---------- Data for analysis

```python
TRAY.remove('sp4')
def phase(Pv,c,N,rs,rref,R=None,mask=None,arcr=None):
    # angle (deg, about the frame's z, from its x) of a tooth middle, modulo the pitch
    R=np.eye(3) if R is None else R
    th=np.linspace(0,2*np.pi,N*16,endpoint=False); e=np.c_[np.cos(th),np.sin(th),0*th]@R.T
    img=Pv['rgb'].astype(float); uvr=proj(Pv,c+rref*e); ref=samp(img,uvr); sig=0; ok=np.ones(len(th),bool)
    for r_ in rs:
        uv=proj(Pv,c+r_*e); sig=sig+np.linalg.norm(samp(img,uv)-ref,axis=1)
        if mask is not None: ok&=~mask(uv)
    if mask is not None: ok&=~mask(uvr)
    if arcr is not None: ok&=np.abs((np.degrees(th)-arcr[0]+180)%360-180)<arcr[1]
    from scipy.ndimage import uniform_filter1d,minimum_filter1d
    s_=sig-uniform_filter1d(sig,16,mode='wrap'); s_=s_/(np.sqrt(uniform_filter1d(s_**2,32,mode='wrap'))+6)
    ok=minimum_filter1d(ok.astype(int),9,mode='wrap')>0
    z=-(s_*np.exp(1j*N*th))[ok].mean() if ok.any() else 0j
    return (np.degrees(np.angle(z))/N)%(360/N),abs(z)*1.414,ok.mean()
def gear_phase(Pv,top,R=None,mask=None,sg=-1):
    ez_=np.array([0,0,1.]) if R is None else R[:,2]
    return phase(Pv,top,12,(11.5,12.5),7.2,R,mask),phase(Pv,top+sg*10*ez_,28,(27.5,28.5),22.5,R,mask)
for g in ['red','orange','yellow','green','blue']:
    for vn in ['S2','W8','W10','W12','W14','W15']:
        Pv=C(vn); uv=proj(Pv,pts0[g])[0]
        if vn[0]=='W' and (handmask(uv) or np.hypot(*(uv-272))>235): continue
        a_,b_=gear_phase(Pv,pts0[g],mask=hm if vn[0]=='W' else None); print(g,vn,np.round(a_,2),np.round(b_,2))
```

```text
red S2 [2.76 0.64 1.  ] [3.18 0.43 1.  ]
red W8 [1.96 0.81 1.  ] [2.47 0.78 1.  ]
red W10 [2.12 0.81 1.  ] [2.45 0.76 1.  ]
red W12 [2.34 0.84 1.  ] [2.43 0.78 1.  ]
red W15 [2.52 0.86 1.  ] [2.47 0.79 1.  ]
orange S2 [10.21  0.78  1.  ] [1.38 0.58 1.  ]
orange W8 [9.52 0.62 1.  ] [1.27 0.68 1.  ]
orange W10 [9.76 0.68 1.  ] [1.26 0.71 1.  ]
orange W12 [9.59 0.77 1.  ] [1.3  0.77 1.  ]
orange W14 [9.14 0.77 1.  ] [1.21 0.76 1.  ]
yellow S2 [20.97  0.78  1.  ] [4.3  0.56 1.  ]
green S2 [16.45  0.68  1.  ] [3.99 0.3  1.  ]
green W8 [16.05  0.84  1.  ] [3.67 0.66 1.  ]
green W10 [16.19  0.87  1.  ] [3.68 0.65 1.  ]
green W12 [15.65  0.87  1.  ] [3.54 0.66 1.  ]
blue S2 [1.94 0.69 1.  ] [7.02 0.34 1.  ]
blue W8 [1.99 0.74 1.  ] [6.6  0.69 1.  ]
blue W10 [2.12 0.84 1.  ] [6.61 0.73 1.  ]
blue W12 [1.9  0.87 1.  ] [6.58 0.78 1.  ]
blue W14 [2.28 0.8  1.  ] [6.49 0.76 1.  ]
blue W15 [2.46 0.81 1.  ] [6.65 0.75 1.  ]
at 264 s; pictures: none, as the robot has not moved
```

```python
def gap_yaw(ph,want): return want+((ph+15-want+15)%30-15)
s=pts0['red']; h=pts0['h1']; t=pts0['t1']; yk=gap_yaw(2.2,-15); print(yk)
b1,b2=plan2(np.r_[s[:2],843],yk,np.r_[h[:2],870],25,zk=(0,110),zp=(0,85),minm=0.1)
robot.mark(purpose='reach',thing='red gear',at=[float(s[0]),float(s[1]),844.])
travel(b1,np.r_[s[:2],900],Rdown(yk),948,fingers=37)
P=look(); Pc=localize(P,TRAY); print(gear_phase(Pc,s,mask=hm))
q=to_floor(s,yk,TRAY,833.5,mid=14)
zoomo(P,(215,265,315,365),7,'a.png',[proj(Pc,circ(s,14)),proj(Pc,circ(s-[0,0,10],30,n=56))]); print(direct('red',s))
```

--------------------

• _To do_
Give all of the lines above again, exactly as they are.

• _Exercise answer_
```python
TRAY.remove('sp4')
def phase(Pv,c,N,rs,rref,R=None,mask=None,arcr=None):
    # angle (deg, about the frame's z, from its x) of a tooth middle, modulo the pitch
    R=np.eye(3) if R is None else R
    th=np.linspace(0,2*np.pi,N*16,endpoint=False); e=np.c_[np.cos(th),np.sin(th),0*th]@R.T
    img=Pv['rgb'].astype(float); uvr=proj(Pv,c+rref*e); ref=samp(img,uvr); sig=0; ok=np.ones(len(th),bool)
    for r_ in rs:
        uv=proj(Pv,c+r_*e); sig=sig+np.linalg.norm(samp(img,uv)-ref,axis=1)
        if mask is not None: ok&=~mask(uv)
    if mask is not None: ok&=~mask(uvr)
    if arcr is not None: ok&=np.abs((np.degrees(th)-arcr[0]+180)%360-180)<arcr[1]
    from scipy.ndimage import uniform_filter1d,minimum_filter1d
    s_=sig-uniform_filter1d(sig,16,mode='wrap'); s_=s_/(np.sqrt(uniform_filter1d(s_**2,32,mode='wrap'))+6)
    ok=minimum_filter1d(ok.astype(int),9,mode='wrap')>0
    z=-(s_*np.exp(1j*N*th))[ok].mean() if ok.any() else 0j
    return (np.degrees(np.angle(z))/N)%(360/N),abs(z)*1.414,ok.mean()
def gear_phase(Pv,top,R=None,mask=None,sg=-1):
    ez_=np.array([0,0,1.]) if R is None else R[:,2]
    return phase(Pv,top,12,(11.5,12.5),7.2,R,mask),phase(Pv,top+sg*10*ez_,28,(27.5,28.5),22.5,R,mask)
for g in ['red','orange','yellow','green','blue']:
    for vn in ['S2','W8','W10','W12','W14','W15']:
        Pv=C(vn); uv=proj(Pv,pts0[g])[0]
        if vn[0]=='W' and (handmask(uv) or np.hypot(*(uv-272))>235): continue
        a_,b_=gear_phase(Pv,pts0[g],mask=hm if vn[0]=='W' else None); print(g,vn,np.round(a_,2),np.round(b_,2))
```

```text
red S2 [2.76 0.64 1.  ] [3.18 0.43 1.  ]
red W8 [1.96 0.81 1.  ] [2.47 0.78 1.  ]
red W10 [2.12 0.81 1.  ] [2.45 0.76 1.  ]
red W12 [2.34 0.84 1.  ] [2.43 0.78 1.  ]
red W15 [2.52 0.86 1.  ] [2.47 0.79 1.  ]
orange S2 [10.21  0.78  1.  ] [1.38 0.58 1.  ]
orange W8 [9.52 0.62 1.  ] [1.27 0.68 1.  ]
orange W10 [9.76 0.68 1.  ] [1.26 0.71 1.  ]
orange W12 [9.59 0.77 1.  ] [1.3  0.77 1.  ]
orange W14 [9.14 0.77 1.  ] [1.21 0.76 1.  ]
yellow S2 [20.97  0.78  1.  ] [4.3  0.56 1.  ]
green S2 [16.45  0.68  1.  ] [3.99 0.3  1.  ]
green W8 [16.05  0.84  1.  ] [3.67 0.66 1.  ]
green W10 [16.19  0.87  1.  ] [3.68 0.65 1.  ]
green W12 [15.65  0.87  1.  ] [3.54 0.66 1.  ]
blue S2 [1.94 0.69 1.  ] [7.02 0.34 1.  ]
blue W8 [1.99 0.74 1.  ] [6.6  0.69 1.  ]
blue W10 [2.12 0.84 1.  ] [6.61 0.73 1.  ]
blue W12 [1.9  0.87 1.  ] [6.58 0.78 1.  ]
blue W14 [2.28 0.8  1.  ] [6.49 0.76 1.  ]
blue W15 [2.46 0.81 1.  ] [6.65 0.75 1.  ]
at 264 s; pictures: none, as the robot has not moved
```

```python
def gap_yaw(ph,want): return want+((ph+15-want+15)%30-15)
s=pts0['red']; h=pts0['h1']; t=pts0['t1']; yk=gap_yaw(2.2,-15); print(yk)
b1,b2=plan2(np.r_[s[:2],843],yk,np.r_[h[:2],870],25,zk=(0,110),zp=(0,85),minm=0.1)
robot.mark(purpose='reach',thing='red gear',at=[float(s[0]),float(s[1]),844.])
travel(b1,np.r_[s[:2],900],Rdown(yk),948,fingers=37)
P=look(); Pc=localize(P,TRAY); print(gear_phase(Pc,s,mask=hm))
q=to_floor(s,yk,TRAY,833.5,mid=14)
zoomo(P,(215,265,315,365),7,'a.png',[proj(Pc,circ(s,14)),proj(Pc,circ(s-[0,0,10],30,n=56))]); print(direct('red',s))
```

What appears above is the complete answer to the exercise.